Et le 24 mai, au Sénat, Christophe Béchu reprend les mêmes éléments de langage.

Nous sommes dans les champions du monde en termes de prélèvements obligatoires. L’écologie ne doit pas être le prétexte pour augmenter les impôts. Il faut réorienter des dépenses et réorienter de la fiscalité mais en aucun cas ne se servir de ce prétexte pour aller à ajouter à une forme d’écologie qui écartera une partie de nos concitoyens alors qu’on a besoin de tout le monde.

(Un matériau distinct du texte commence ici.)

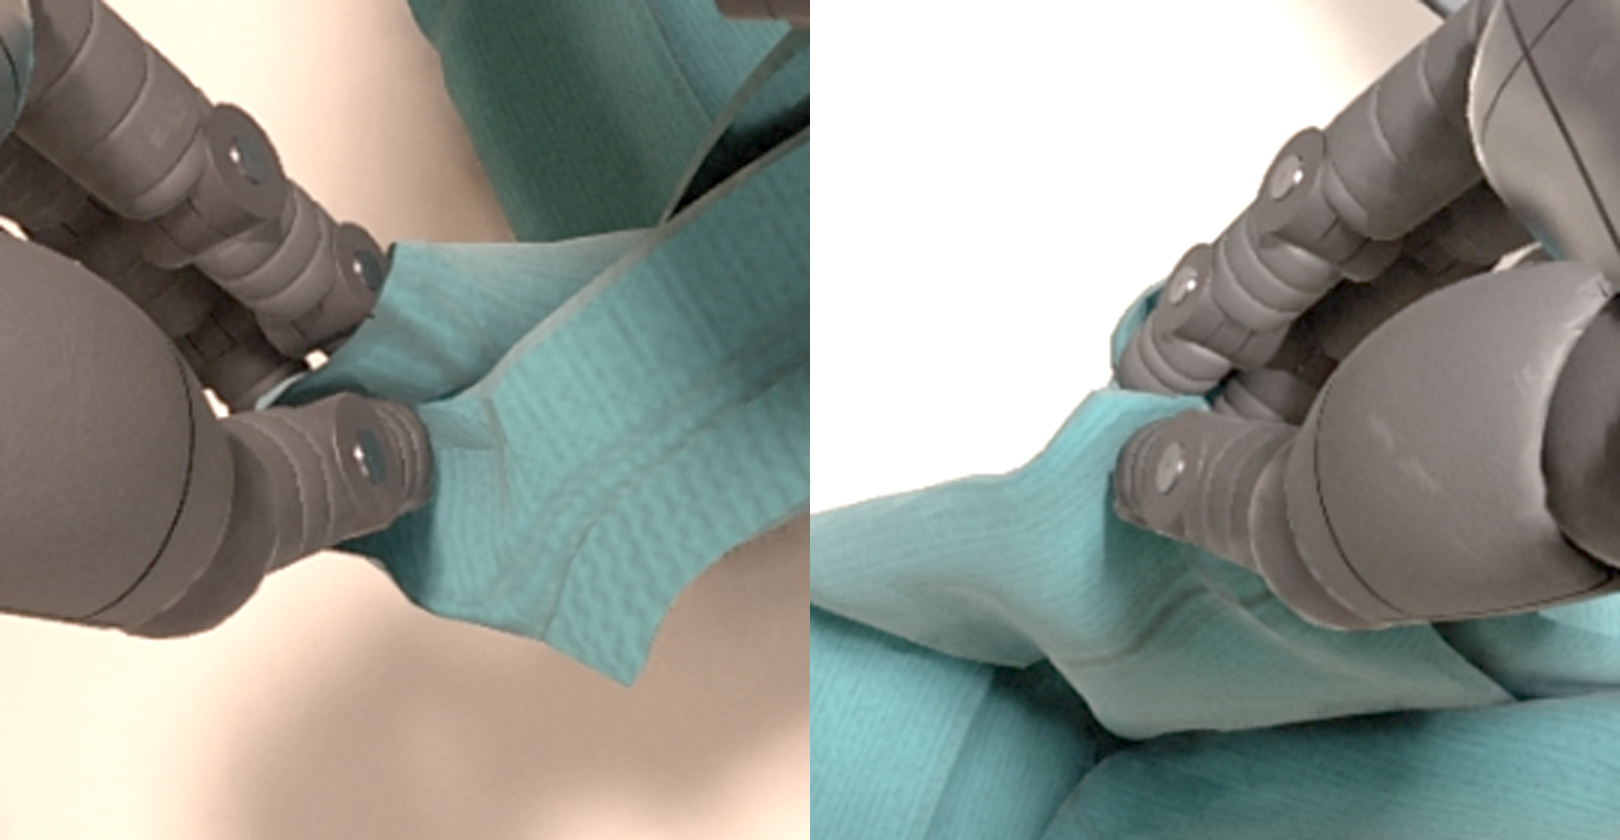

Christophe Béchu, ministre de la Transition écologique et de la Cohésion des territoires, questions aux gouvernement au Sénat, 24 mai 2023

Hypothèse enterrée

Que va dire la Première ministre ? Sur le principe, elle n’est pas hostile à la proposition de Jean Pisani-Ferry. Mais Emmanuel Macron ne veut pas en entendre parler. Alors, vendredi 26 mai, en bon petit soldat, elle enterre définitivement l’hypothèse d’une fiscalité dédiée. Aux journalistes de France Culture qui l’interrogent, elle déclare : 

Il ne s’agit pas de faire des nouveaux impôts. On doit réorienter nos ressources, nos financements, en faveur de la transition écologique. C’est pour cela que j’ai demandé à chaque ministre de regarder dans son budget, pour dégager 5 % qui peuvent être redéployés précisément au bénéfice de la transition écologique.

Élisabeth Borne, France Culture, 26 mai 2023

Si les ministres regardent leur budget, on est rassurés. Plutôt que de sauver la planète, l’exécutif a donc choisi de sauver les riches. Il faudra s’en souvenir la prochaine fois qu’Emmanuel Macron viendra nous parler d’écologie.